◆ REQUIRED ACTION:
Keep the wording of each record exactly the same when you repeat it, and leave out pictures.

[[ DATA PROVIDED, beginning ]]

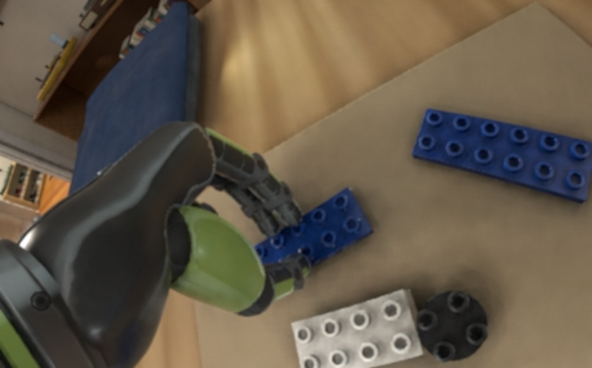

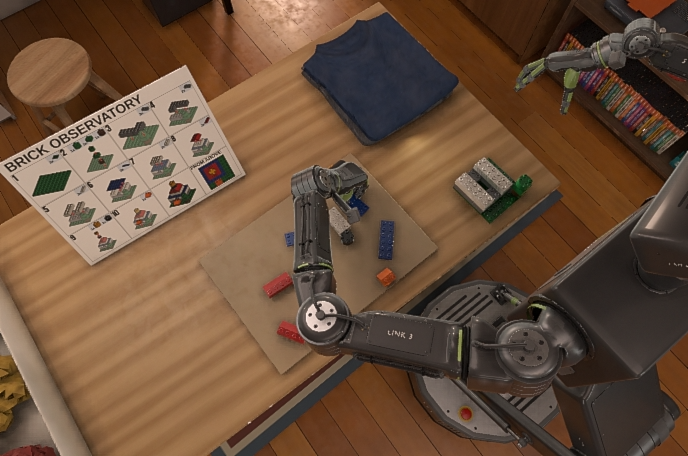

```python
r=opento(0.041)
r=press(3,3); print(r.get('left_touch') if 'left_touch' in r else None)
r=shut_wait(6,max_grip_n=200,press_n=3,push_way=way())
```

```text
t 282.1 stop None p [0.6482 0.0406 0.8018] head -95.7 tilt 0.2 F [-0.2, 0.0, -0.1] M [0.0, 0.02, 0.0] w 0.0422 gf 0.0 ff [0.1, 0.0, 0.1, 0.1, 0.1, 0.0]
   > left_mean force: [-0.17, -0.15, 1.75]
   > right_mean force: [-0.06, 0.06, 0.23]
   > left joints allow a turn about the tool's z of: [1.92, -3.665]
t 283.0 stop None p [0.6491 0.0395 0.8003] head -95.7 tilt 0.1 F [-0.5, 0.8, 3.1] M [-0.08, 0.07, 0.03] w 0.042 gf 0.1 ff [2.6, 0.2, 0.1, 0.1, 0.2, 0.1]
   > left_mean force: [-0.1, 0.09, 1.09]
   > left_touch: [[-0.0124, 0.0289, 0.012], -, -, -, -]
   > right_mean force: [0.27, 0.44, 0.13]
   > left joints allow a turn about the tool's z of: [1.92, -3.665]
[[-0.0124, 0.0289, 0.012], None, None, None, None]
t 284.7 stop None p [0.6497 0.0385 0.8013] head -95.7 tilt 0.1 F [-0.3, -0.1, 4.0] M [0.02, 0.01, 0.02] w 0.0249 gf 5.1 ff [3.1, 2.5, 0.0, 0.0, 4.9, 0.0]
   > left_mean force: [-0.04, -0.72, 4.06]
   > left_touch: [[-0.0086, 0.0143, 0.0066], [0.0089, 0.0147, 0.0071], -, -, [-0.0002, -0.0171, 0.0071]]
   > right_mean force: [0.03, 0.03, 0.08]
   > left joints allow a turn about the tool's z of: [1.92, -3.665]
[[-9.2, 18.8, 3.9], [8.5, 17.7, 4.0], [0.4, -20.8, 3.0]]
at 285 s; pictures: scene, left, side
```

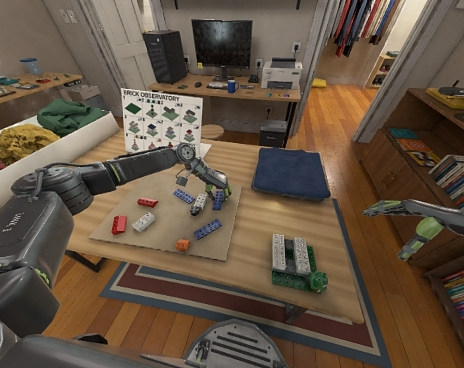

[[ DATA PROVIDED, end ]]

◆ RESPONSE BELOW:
```python
r=opento(0.041)
r=press(3,3); print(r.get('left_touch') if 'left_touch' in r else None)
r=shut_wait(6,max_grip_n=200,press_n=3,push_way=way())
```

```text
t 282.1 stop None p [0.6482 0.0406 0.8018] head -95.7 tilt 0.2 F [-0.2, 0.0, -0.1] M [0.0, 0.02, 0.0] w 0.0422 gf 0.0 ff [0.1, 0.0, 0.1, 0.1, 0.1, 0.0]
   > left_mean force: [-0.17, -0.15, 1.75]
   > right_mean force: [-0.06, 0.06, 0.23]
   > left joints allow a turn about the tool's z of: [1.92, -3.665]
t 283.0 stop None p [0.6491 0.0395 0.8003] head -95.7 tilt 0.1 F [-0.5, 0.8, 3.1] M [-0.08, 0.07, 0.03] w 0.042 gf 0.1 ff [2.6, 0.2, 0.1, 0.1, 0.2, 0.1]
   > left_mean force: [-0.1, 0.09, 1.09]
   > left_touch: [[-0.0124, 0.0289, 0.012], -, -, -, -]
   > right_mean force: [0.27, 0.44, 0.13]
   > left joints allow a turn about the tool's z of: [1.92, -3.665]
[[-0.0124, 0.0289, 0.012], None, None, None, None]
t 284.7 stop None p [0.6497 0.0385 0.8013] head -95.7 tilt 0.1 F [-0.3, -0.1, 4.0] M [0.02, 0.01, 0.02] w 0.0249 gf 5.1 ff [3.1, 2.5, 0.0, 0.0, 4.9, 0.0]
   > left_mean force: [-0.04, -0.72, 4.06]
   > left_touch: [[-0.0086, 0.0143, 0.0066], [0.0089, 0.0147, 0.0071], -, -, [-0.0002, -0.0171, 0.0071]]
   > right_mean force: [0.03, 0.03, 0.08]
   > left joints allow a turn about the tool's z of: [1.92, -3.665]
[[-9.2, 18.8, 3.9], [8.5, 17.7, 4.0], [0.4, -20.8, 3.0]]
at 285 s; pictures: scene, left, side
```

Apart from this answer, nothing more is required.